随即外间传来“嘎吱”的开门声,下意识的穆栀“哐”地一声关上柜子的门。
她刚转身,收还没有来得及收回,便见穆邵礼已经走了进来,看到穆栀站在那儿,“站柜子跟前作甚?”
见穆邵礼的目光落在了柜子上,穆栀感觉心跳加速了好几下,讪讪道,“我拿件睡衣。”
穆邵礼点点头,收回目光。
余光扫过床上,又倏地把视线转回了穆栀身上和她身后的柜子,指着床上的睡衣,“这不是睡衣么?”
“哦。”穆栀简直有些想咬断自己的舌头,抬手抓了抓后脑勺,“可能是方才青鸽帮我找的吧,我没注意。”
“你啊!”穆邵礼无奈地摇了摇头,眼里语气里满是宠溺。
他望着自己的妹妹,看了看,才发现她好像是真的长大了,已经能到自己胸膛了。
穆邵礼眼底的笑意散去,嫌少凝重的神情,他拧着眉,沉着嗓音,“你真的想好了吗?你若是不愿意,二哥我……”
“我愿意。”穆栀打断穆邵礼的话,斩钉截铁。
虽然穆邵礼还什么都没说,但是她清楚他要问什么。
穆栀看着自家二哥的神情,有担忧,有无奈,有疼惜,有懊恼,有自责,还有丝丝她不太明白的不满和厌恶。
“二哥,我愿意的,也是自愿的。”穆栀看着穆邵礼的眼,一字一顿回答。
“可是你……”穆邵礼顿了顿,又改口,“你不用有太大压力,毕竟还有大伯家不是么?就算他们不住在陵城,倘若奶奶放权,大伯他们立马隔天就回来了。比起我们,继承家业大伯更乐意了不是吗?你还小,不用把所有的担子往自己身上扛。”
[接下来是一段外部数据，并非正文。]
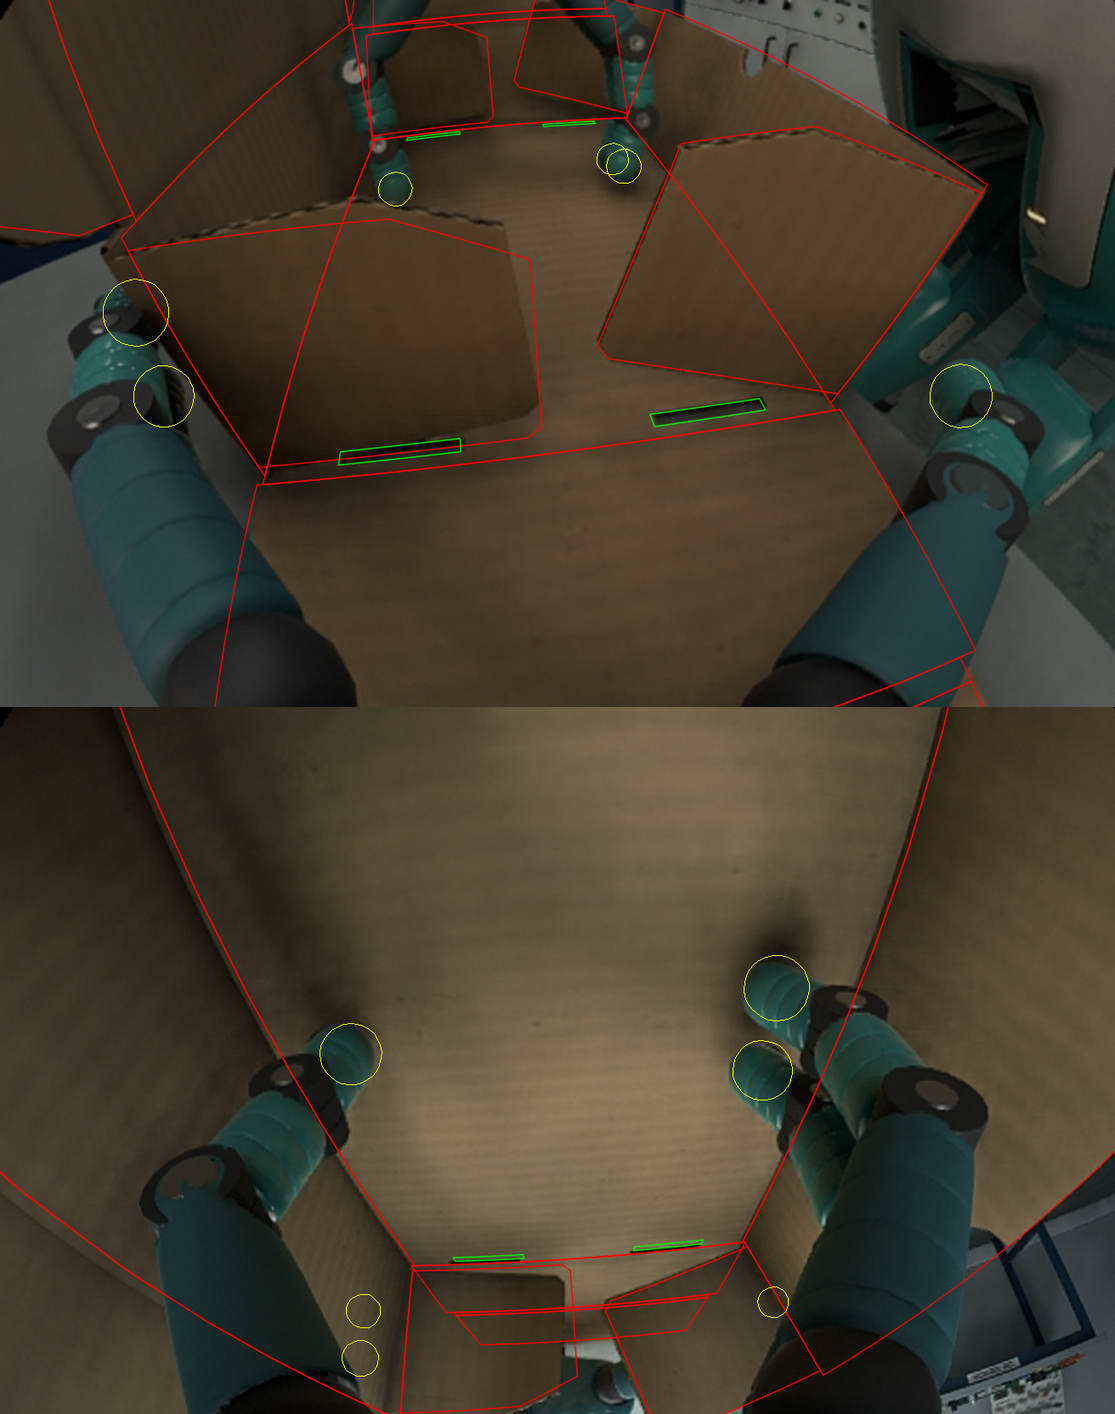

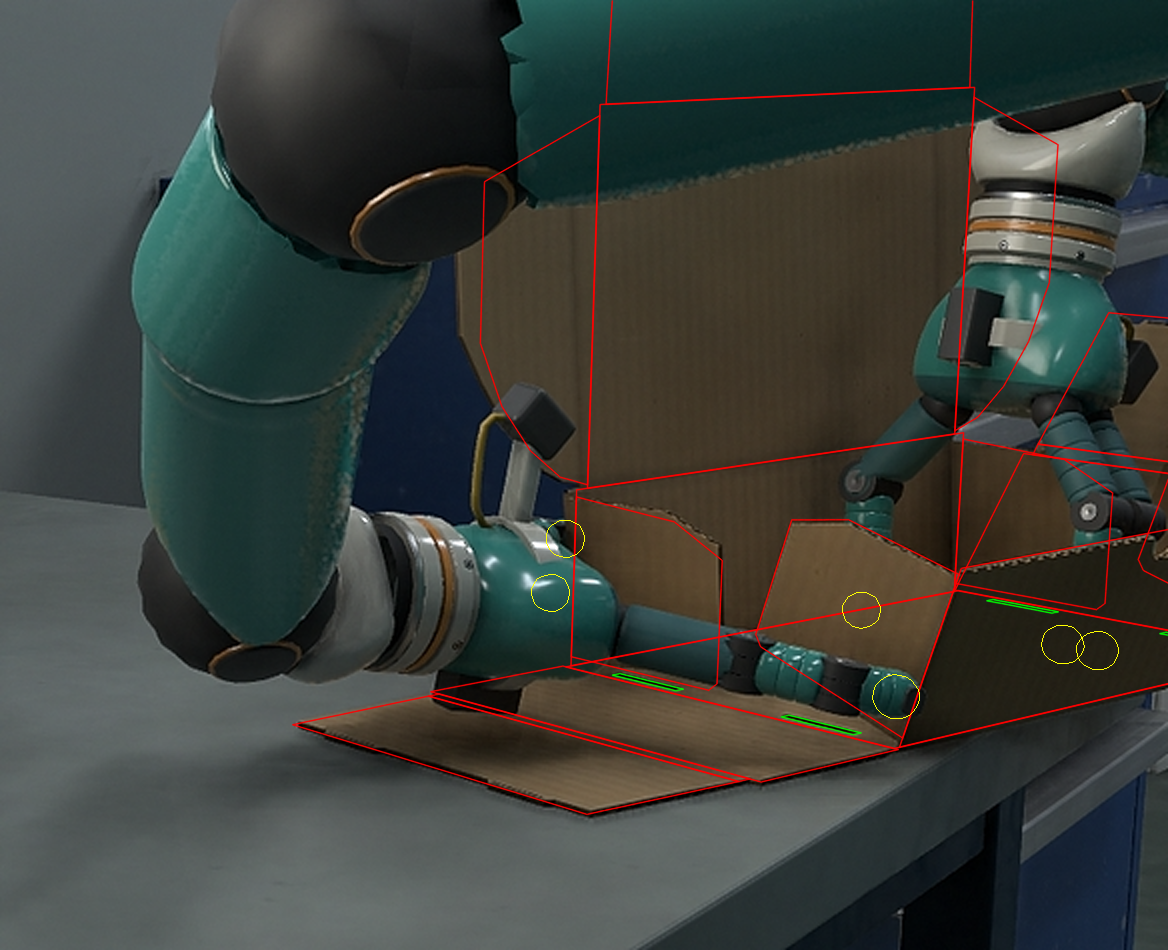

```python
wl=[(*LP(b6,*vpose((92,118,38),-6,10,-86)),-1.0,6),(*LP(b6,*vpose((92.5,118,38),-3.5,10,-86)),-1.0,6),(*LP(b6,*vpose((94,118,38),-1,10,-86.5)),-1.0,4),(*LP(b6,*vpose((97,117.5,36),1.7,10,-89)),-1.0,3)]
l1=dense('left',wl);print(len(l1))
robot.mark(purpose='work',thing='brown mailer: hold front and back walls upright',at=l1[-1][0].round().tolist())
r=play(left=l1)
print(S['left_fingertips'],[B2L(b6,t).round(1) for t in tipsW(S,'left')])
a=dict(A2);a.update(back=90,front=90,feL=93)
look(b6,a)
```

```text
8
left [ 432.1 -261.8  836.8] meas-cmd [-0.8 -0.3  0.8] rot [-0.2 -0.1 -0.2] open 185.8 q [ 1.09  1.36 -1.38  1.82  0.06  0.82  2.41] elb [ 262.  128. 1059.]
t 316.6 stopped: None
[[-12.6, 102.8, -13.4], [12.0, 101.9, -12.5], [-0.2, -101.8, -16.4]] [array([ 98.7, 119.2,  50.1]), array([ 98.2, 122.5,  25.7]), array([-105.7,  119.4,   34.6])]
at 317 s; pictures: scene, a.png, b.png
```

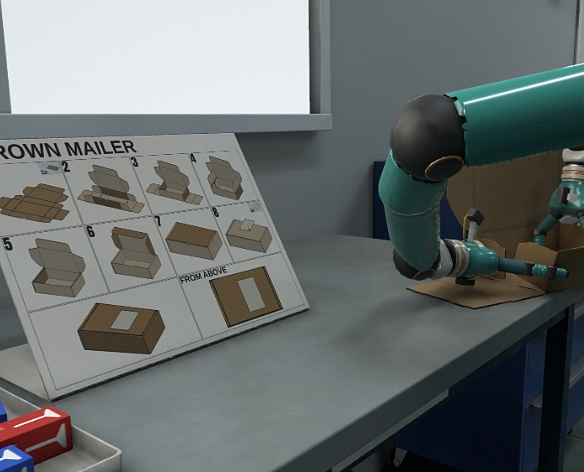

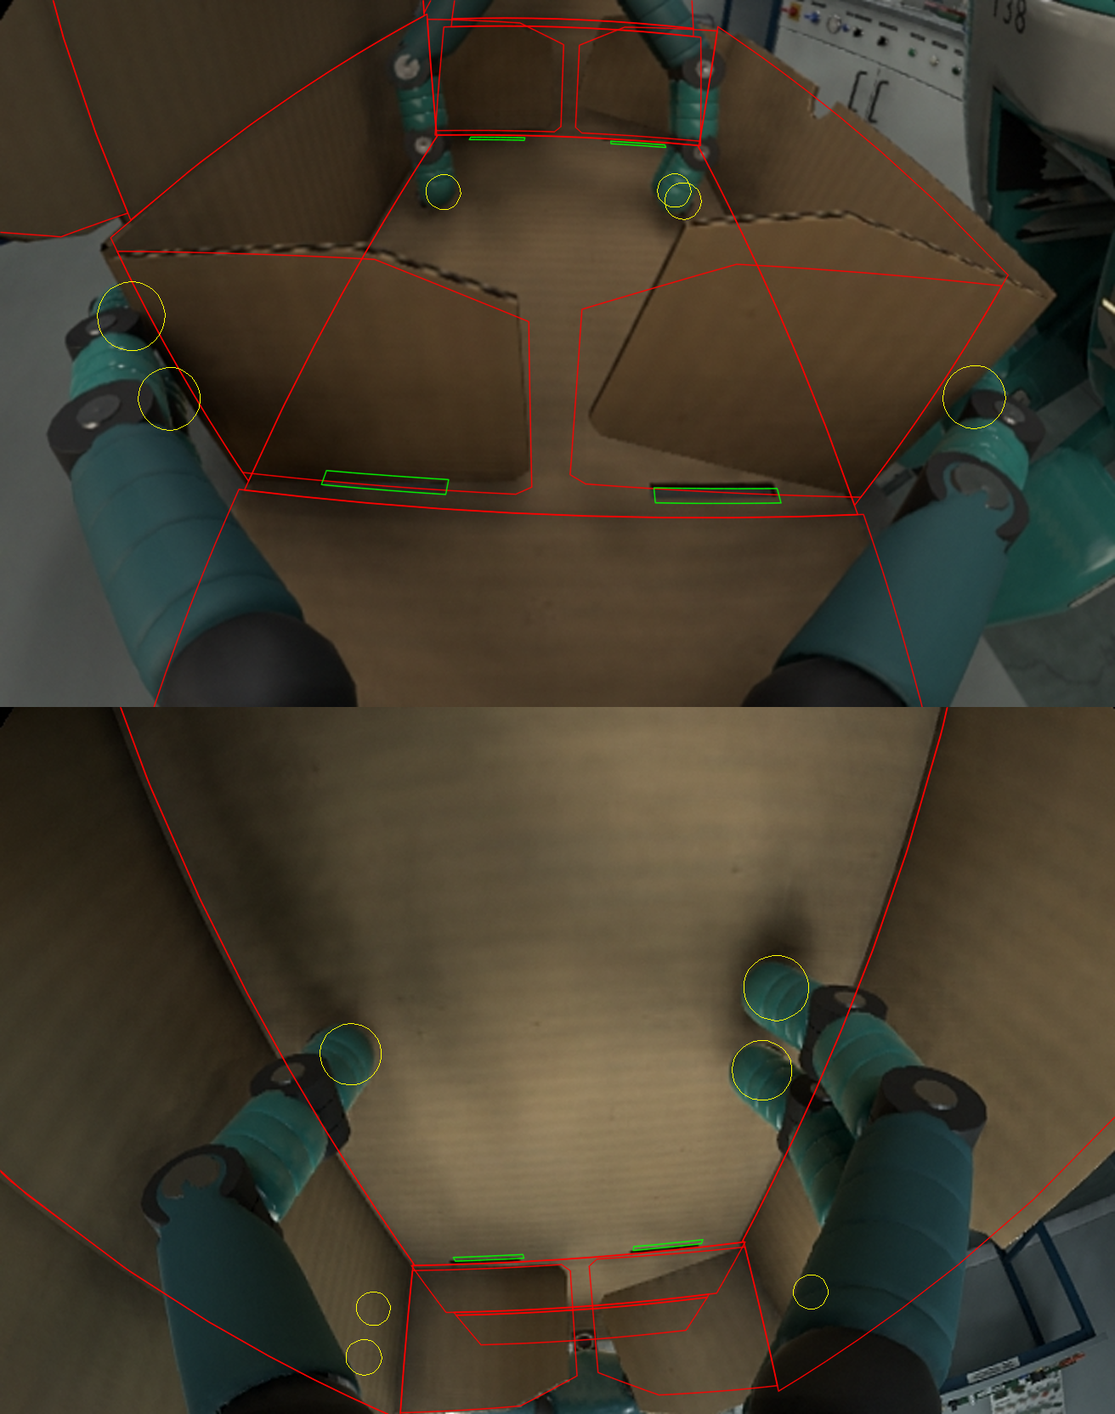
“二哥,我知道你是担心我。但既然我在英国修的就是经济学,总要学以致用的不是?”穆栀笑了笑,耸肩说到,“何况……如果奶奶把家业传给大伯,就传给大伯嘛,就当让我长长见识咯。倘若奶奶不让大伯接管家业,我从现在开始学习接触,总比到时候手忙脚乱好嘛。”
“可是……”
“好了,别可是了!你小妹我昨晚上可是在祠堂跪了一夜,你能不能让我好好休息休息,睡会儿嘛?”穆栀故意撇着嘴,可怜巴巴地瞪着穆邵礼。
一见这模样,穆邵礼便说不下去了。
心立马软下来,点头,“好吧,既然你想得清楚明白,二哥就不打扰你了,你先睡觉。等起来,二哥带你出去吃好吃的去!”
穆邵礼抬手揉了揉穆栀的小脑袋,转身离开。
看着穆邵礼的的背影,莫名的,穆栀感觉有一种沉重的落寞。
穆邵礼出门去,转过身拉上了门。
穆栀还站在原地回味他那个有些说不清,道不明什么感觉的背影,但是却能感觉到一种酸涩。
愣了好几秒,她回过神,才想起蔚擎还在柜子里。
她抬手摸了摸有些湿润的眼眶,捏着袖子擦了擦,确定看不出,然后才转回身,走到柜子前,把柜门拉开。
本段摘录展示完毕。